Михаил Булгаков в Художественном театре | страница 50
Вон бежит, задыхаясь, человек. Сквозь табачный дым слежу я за ним, я напрягаю зрение и вижу: сверкнуло сзади человечка… выстрел… он, охнув, падает навзничь».
Дальше надо было только научиться записывать то, что показывала «волшебная камера». Техника описания дана на простейшем уровне: «Что видишь, то и пиши, а чего не видишь, писать не следует. Вот: картинка загорается, картинка расцвечивается. Она мне нравится? Чрезвычайно. Стало быть, я и пишу: картинка первая. Я вижу вечер, горит лампа. Бахрома абажура. Ноты на рояле раскрыты. Играют „Фауста“. Вдруг „Фауст“ смолкает, но начинает играть гитара. Кто играет? Вон он выходит из дверей с гитарой в руке. Слышу — напевает. Пишу — напевает».
С безусловным доверием к автобиографической природе сказанного нужно воспринять те мучения, какие Максудов испытывает, пытаясь вместить книгу в пьесу. С часами в руках подсчитывая минуты, новоиспеченный автор выясняет, что чтение пьесы занимает три часа чистого времени. Но в театре время ведь «не чистое». Драматург с ужасом догадывается, что в театре бывают антракты, а во время спектакля — паузы. «Так, например, стоит актриса и, плача, поправляет в вазе букет. Говорить она ничего не говорит, а время-то уходит. Стало быть, бормотать текст у себя дома — одно, а произносить его со сцены — совершенно иное дело».
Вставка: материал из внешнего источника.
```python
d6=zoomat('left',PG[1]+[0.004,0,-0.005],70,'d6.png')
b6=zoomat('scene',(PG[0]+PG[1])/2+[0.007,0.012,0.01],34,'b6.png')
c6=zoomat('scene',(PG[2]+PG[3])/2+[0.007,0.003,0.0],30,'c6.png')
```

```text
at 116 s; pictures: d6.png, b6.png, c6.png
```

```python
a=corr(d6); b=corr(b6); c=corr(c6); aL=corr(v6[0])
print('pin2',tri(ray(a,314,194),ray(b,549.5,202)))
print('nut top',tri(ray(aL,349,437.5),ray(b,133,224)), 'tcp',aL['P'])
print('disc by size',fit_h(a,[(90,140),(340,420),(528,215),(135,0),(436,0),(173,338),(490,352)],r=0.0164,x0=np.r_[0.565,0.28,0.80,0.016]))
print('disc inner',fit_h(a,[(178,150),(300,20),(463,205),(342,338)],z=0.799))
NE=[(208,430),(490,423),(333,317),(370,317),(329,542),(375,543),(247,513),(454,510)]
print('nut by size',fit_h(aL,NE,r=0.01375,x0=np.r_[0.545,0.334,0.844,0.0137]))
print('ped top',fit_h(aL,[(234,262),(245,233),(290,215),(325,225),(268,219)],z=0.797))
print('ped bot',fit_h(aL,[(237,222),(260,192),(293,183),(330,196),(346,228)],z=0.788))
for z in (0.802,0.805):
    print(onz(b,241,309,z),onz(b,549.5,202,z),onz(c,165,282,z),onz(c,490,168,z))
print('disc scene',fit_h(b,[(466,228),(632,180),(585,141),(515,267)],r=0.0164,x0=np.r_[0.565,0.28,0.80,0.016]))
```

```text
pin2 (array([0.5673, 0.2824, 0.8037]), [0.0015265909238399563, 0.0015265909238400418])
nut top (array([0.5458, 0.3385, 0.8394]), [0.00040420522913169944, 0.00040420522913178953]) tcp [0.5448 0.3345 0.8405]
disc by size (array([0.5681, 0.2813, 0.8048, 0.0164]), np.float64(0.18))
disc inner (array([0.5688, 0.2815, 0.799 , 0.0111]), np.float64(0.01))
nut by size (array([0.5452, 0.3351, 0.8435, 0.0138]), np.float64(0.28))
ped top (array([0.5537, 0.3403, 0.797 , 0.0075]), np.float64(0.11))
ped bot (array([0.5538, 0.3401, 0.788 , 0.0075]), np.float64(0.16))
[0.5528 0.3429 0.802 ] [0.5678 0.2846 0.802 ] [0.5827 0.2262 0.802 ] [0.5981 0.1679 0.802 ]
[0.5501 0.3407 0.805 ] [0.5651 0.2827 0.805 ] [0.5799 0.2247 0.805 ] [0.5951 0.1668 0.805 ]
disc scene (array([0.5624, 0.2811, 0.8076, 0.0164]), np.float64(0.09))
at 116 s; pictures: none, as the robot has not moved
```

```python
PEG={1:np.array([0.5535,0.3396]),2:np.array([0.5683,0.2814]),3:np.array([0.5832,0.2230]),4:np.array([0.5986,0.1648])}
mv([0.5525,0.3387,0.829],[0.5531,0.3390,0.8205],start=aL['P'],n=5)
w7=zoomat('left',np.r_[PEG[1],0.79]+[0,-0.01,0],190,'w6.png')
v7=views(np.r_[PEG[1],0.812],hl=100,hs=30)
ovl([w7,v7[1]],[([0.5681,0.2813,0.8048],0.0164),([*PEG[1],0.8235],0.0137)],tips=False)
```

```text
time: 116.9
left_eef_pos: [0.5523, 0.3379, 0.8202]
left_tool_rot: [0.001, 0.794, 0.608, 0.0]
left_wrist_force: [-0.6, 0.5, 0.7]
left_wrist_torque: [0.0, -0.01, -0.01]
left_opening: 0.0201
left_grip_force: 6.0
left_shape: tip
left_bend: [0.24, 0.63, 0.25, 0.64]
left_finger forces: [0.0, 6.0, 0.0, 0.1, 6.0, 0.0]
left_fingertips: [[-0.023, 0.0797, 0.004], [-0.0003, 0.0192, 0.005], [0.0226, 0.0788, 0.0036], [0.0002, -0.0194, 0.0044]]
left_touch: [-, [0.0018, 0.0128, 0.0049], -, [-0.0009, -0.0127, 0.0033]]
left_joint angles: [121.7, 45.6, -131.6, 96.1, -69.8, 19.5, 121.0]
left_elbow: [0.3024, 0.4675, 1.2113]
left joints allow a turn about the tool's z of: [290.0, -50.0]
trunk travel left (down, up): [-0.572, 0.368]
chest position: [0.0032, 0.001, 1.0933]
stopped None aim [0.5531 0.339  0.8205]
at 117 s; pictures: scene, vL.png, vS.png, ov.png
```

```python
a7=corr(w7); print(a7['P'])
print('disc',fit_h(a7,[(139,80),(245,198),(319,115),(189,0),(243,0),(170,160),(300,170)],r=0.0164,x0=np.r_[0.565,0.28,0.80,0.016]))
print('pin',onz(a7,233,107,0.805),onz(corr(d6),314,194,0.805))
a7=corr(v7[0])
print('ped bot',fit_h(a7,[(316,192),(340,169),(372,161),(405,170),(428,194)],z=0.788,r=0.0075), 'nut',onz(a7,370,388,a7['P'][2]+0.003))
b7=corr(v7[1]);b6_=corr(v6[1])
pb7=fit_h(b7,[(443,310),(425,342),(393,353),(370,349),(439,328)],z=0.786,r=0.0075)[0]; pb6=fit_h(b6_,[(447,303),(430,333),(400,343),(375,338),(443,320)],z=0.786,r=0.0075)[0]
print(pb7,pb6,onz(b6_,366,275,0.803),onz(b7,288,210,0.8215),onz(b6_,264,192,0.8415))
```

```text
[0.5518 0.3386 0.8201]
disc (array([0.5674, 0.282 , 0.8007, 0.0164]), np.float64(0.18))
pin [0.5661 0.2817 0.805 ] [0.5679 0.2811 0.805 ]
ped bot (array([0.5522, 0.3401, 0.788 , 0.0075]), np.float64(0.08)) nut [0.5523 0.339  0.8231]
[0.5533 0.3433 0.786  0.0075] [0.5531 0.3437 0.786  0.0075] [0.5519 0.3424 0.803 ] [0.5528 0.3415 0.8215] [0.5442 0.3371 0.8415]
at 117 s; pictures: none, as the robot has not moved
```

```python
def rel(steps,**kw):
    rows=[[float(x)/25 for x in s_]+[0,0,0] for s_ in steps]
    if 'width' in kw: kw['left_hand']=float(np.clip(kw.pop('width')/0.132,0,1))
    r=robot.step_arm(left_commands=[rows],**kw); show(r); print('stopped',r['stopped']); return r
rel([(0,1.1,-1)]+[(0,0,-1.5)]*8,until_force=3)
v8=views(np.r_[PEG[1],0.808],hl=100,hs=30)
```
Дальше — технология перестройки романа в пьесу, во многом совпадающая с тем, что происходило в действительности. Сначала Максудов выбросил одну картину, но это положения не спасло. «Надо было еще что-то выкидывать, выбрасывать из пьесы, а что — неизвестно. Все мне казалось важным, и, кроме того, стоило наметить что-нибудь к изгнанию, как все с трудом построенное здание начинало сыпаться, и мне снилось, что падают карнизы и обваливаются балконы, и были эти сны вещие.
Тогда я изгнал одно действующее лицо вон, отчего одна картина как-то скособочилась, потом совсем выпала, и стало одиннадцать картин».
Общая схема того, что происходило в реальной театральной истории, совпадает с преображенной фантазией романиста. Огромная же разница заключалась в том, что, перестраивая пьесу, меньше всего думали, как вместиться в границы сценического времени или, как скажет Булгаков на диспуте после премьеры, чтобы зритель успел на последний трамвай.
Дело шло о том, с чем выходить к этому самому зрителю. Как вместиться «Белой гвардии» в границах исторического времени — вот что определяло беспрерывную правку пьесы, имевшей, по свидетельству П. Маркова, не менее семи редакций.